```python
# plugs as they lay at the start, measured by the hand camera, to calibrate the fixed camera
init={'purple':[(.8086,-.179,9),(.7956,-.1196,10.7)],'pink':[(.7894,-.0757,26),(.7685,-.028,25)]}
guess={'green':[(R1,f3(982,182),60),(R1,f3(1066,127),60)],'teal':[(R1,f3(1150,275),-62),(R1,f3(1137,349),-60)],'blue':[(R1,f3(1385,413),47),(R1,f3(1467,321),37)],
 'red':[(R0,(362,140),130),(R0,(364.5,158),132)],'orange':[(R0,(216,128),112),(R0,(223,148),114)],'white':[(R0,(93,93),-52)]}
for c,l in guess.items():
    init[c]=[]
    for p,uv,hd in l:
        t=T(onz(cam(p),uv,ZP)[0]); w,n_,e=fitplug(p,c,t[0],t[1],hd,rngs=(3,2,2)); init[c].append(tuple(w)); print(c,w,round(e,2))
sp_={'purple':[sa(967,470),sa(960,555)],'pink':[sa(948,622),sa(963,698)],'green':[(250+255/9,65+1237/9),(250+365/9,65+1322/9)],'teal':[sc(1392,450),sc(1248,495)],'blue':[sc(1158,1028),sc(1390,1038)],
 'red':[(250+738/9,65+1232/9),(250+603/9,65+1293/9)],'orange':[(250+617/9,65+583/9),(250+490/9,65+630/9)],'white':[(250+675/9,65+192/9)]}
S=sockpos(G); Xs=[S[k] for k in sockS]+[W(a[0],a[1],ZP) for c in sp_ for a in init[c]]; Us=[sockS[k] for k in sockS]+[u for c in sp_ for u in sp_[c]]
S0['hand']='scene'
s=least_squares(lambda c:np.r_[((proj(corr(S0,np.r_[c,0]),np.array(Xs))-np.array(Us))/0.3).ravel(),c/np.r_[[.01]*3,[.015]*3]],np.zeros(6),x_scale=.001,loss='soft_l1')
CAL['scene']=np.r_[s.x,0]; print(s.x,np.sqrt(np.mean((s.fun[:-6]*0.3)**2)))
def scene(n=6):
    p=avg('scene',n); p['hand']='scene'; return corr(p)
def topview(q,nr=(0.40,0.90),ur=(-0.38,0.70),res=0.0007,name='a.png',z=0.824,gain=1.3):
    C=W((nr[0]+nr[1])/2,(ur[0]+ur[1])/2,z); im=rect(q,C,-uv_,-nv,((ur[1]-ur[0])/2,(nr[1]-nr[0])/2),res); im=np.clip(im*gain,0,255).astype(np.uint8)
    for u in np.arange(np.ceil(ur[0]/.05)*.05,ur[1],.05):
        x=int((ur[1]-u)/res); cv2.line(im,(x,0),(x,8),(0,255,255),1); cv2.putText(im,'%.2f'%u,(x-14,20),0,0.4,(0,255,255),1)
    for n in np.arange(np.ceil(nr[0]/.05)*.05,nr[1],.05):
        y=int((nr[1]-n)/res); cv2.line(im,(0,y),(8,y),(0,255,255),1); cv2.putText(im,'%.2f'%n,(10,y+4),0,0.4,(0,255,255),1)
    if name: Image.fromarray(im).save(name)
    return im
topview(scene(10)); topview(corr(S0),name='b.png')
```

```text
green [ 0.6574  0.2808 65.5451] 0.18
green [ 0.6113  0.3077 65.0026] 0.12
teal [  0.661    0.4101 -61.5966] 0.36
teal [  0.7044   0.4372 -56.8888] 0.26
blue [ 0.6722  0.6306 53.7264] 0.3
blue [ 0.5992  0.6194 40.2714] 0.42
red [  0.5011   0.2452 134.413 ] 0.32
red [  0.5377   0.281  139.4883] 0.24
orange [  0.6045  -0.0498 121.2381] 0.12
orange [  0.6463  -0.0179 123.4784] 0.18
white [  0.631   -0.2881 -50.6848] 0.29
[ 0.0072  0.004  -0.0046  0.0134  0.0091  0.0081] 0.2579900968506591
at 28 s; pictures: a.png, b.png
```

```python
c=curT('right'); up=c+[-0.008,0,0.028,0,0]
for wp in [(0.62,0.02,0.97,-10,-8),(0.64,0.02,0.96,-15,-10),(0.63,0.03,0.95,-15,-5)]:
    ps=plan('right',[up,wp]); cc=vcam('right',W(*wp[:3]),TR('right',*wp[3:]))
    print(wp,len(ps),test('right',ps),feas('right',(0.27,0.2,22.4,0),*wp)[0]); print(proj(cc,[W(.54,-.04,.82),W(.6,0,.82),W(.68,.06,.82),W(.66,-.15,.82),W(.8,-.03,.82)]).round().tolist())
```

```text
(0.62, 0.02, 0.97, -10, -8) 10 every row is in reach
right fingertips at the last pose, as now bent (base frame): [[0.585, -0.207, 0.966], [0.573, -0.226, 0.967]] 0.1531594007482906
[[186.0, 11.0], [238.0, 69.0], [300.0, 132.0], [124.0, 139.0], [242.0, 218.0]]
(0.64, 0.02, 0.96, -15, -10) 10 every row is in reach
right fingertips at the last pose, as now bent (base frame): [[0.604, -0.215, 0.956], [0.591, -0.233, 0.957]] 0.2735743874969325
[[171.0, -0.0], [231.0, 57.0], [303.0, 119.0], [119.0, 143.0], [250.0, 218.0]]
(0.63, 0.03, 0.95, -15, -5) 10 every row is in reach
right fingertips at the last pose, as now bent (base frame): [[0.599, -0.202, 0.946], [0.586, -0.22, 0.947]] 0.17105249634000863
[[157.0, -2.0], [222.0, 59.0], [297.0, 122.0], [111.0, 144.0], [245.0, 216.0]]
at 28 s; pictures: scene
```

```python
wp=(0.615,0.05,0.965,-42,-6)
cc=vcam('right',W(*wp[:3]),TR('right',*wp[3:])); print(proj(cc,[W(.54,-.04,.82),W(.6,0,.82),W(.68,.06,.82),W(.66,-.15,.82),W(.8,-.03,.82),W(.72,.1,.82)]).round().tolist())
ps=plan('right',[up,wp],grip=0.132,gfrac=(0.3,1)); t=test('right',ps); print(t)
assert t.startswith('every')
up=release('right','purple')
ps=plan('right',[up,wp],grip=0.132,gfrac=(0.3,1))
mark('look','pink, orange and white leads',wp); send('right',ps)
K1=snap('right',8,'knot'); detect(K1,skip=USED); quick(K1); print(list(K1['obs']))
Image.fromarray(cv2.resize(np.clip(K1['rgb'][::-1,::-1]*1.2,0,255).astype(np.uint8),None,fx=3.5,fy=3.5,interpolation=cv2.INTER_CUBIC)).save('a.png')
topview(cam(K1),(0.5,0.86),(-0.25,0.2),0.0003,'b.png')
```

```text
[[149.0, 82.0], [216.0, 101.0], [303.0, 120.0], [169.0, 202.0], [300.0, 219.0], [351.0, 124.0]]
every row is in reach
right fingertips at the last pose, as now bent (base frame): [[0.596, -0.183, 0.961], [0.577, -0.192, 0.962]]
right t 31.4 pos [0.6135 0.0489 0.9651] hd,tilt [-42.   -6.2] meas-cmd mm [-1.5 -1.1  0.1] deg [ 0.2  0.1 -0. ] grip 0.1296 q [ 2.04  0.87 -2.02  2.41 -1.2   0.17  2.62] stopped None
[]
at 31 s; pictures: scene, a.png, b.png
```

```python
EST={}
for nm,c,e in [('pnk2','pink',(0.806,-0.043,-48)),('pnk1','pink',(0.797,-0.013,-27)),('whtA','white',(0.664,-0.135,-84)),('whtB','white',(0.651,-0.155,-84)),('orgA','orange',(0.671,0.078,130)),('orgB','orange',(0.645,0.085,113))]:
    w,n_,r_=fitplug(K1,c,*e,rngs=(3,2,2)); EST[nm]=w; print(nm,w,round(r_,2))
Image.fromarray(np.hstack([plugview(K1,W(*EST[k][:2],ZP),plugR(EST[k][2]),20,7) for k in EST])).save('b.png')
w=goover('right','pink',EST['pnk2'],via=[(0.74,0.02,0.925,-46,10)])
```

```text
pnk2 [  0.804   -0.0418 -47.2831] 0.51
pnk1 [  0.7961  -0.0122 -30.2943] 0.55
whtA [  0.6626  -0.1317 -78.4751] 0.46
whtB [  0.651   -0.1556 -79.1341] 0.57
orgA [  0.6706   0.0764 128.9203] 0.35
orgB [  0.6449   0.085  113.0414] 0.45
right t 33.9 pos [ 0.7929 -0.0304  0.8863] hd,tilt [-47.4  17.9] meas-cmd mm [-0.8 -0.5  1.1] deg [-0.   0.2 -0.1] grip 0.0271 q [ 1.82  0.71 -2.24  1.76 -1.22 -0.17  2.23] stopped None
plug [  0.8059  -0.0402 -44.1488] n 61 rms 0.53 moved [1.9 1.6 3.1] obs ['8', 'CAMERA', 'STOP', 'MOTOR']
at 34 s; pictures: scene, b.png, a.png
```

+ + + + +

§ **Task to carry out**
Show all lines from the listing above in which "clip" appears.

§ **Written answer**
    C=W((nr[0]+nr[1])/2,(ur[0]+ur[1])/2,z); im=rect(q,C,-uv_,-nv,((ur[1]-ur[0])/2,(nr[1]-nr[0])/2),res); im=np.clip(im*gain,0,255).astype(np.uint8)
Image.fromarray(cv2.resize(np.clip(K1['rgb'][::-1,::-1]*1.2,0,255).astype(np.uint8),None,fx=3.5,fy=3.5,interpolation=cv2.INTER_CUBIC)).save('a.png')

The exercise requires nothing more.